To start, Captain Jack returned. And, I must admit, I really didn’t see that coming. People have been talking of his return for so long that I did just assume it would never happen. But then, because it had been speculated for quite so long, it absolutely seemed to fit the pitch the BBC was giving all its trailers – this was the big event that might eclipse the Master’s return. As an aside here, something that Chibnall seems to be exceling at this season is misdirection. When I was discussing Spyfall, I mentioned how much I loved the way the writing played you – you spend all your time looking in one direction that you don’t see the big reveal. And here, again, Jack seemed almost only to be there to divert out attention away from Lee, who, in turn, was hiding Ruth.

Not that the clues weren’t there. I’m quite proud of guessing that the fugitive was a Time Lord under the protection of the Chameleon Arch the moment the Doctor read their DNA as human (although, stupidly, I didn’t then immediately twig that the suspicious Lee was not who they were after). When it was obvious that Ruth was the disguised Time Lord, I then had to run through the possibilities – and I am still just a little disappointed that it wasn’t the Rani. I can completely understand why a reveal of a classic series Time Lord such as the Rani, or even Romana, while being incredibly exciting for classic series fans, doesn’t have the same impact on the series as a whole as what was revealed, and doesn’t offer as much excitement for newer fans, but I can surely be forgiven a little disappointment, can’t I? But still, what a reveal…. and the Internet when WILD.

This new Doctor wasted no time in establishing herself. Whatever the truth of her origins, this clearly is no The Next Doctor. She’s capable and intelligent and knows her shit. But she’s also very clearly not the Doctor we know – first thing she does is grab a gun, and she proves only too willing to destroy people who get in her way.

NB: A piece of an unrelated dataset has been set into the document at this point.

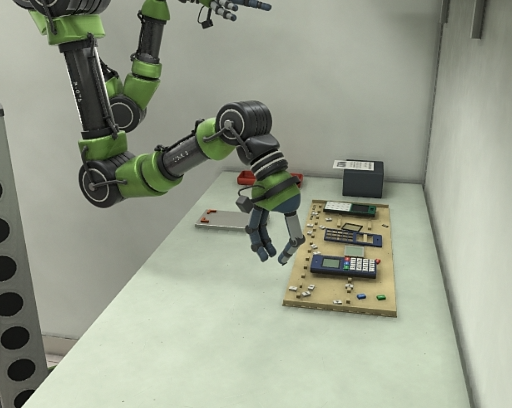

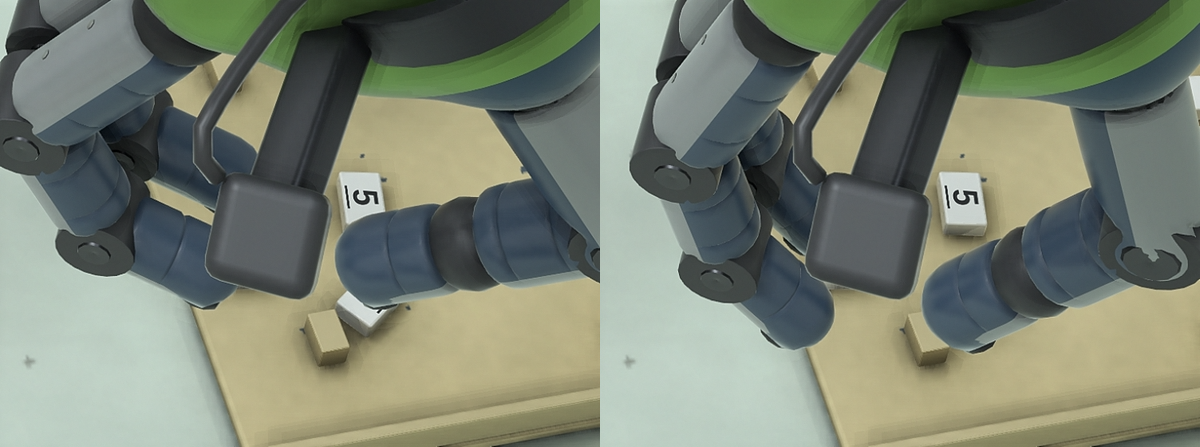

The question to ask here is, to what extent is this OUR Doctor and to what extent is she something else. The proficiency in combat and her ruthlessness, alongside the hints about her and Gant’s training, suggest a solider, someone with a military background: she must be CIA. Honestly, this is what I always assumed the War Doctor was like: brutal and efficient, she has a job, she works for (or worked for) the Time Lords, and is someone to be feared – you can imagine her making decisions later incarnations would be deeply ashamed of.

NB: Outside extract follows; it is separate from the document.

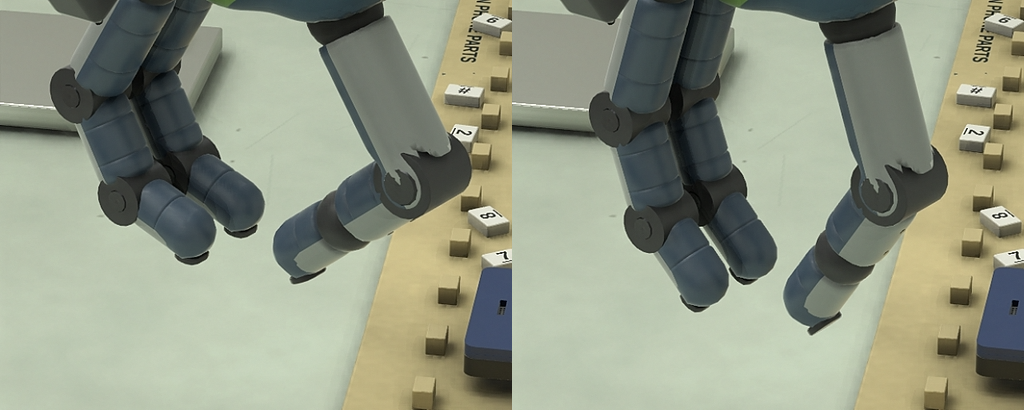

But we do get hints that perhaps this Doctor isn’t s as different as all that. “The Doctor never uses weapons” our Time Lord self-righteously proclaims. “I know, shut up,” she replies. And while Gat’s death is brutal, it is really exactly the same morally dubious action that Tennant’s Doctor always gave – Gat is condemned by her own actions, in theory she chooses her fate – a choice that really never was a genuine choice. Ultimately, though, the Doctors do not get on. And this was no playful bickering: their priorities are at odds. One would not necessarily be surprised to see this new Doctor claiming that the ends justify the means.

And all of this leaves the Doctor at the end of the episode in quite a state. She is rude and snaps at her companions as she broods, seemingly considering her human family not quite worthy of her inner turmoil. In an episode where there was little for Ryan, Yaz and Graham to do, their put down of the Doctor at this point was beautifully delivered. I was actually a little afraid their refusal to back down might cause the Doctor to throw a proper fit and throw them out for interfering in her affairs: the tension was thick enough. If I have any complaint at all, though, and I know this is a small thing, but I really didn’t like the framing of the three of them in that scene. There have been a few instances over these two seasons where the companions adopt this ‘arrow formation’ when confronting the Doctor and in this instance in particular, it really annoyed me as contrived (particularly with paired with the way they took it in turns to voice their objections and opinions): it felt a little forced and stagy and I don’t think it quite had the effect the director was going for But really, it’s such a minor detail in an otherwise stellar episode.

Theories

The episode really did leave us with a number of questions and it is TOO tempting to speculate. This series seems to be begging for it.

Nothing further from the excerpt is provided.